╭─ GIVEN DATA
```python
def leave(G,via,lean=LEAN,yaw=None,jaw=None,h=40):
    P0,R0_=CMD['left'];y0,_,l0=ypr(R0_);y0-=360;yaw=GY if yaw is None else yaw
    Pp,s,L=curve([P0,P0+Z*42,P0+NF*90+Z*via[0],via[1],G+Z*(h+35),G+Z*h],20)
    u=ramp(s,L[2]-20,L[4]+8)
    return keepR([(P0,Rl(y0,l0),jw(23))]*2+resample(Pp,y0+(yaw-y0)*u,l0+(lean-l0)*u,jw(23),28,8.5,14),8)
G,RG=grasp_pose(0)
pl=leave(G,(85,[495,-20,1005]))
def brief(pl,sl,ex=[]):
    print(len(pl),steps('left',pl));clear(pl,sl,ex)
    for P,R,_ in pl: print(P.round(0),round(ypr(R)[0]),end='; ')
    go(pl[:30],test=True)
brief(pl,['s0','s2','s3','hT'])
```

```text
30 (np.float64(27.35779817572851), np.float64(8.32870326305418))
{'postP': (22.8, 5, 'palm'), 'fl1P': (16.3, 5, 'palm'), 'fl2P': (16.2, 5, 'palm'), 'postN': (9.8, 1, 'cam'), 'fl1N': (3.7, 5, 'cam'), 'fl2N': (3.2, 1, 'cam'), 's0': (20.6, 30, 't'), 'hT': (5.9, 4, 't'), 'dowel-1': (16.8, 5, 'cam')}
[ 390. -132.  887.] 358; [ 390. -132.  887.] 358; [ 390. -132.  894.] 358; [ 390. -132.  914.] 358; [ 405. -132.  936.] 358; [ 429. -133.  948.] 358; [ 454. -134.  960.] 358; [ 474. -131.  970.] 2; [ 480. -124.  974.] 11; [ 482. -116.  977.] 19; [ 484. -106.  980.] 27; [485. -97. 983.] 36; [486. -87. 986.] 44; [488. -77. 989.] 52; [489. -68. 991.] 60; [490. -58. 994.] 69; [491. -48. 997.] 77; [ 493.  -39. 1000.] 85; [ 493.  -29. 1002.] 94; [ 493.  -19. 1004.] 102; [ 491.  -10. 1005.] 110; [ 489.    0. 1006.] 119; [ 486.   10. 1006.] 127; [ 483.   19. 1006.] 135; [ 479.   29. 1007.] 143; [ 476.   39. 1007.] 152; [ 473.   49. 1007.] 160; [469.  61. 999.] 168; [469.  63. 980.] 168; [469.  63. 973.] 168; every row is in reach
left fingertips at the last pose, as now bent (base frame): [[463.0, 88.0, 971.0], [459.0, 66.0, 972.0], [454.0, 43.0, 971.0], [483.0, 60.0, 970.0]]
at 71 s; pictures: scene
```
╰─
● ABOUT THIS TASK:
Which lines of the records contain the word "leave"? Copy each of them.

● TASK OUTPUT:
def leave(G,via,lean=LEAN,yaw=None,jaw=None,h=40):
pl=leave(G,(85,[495,-20,1005]))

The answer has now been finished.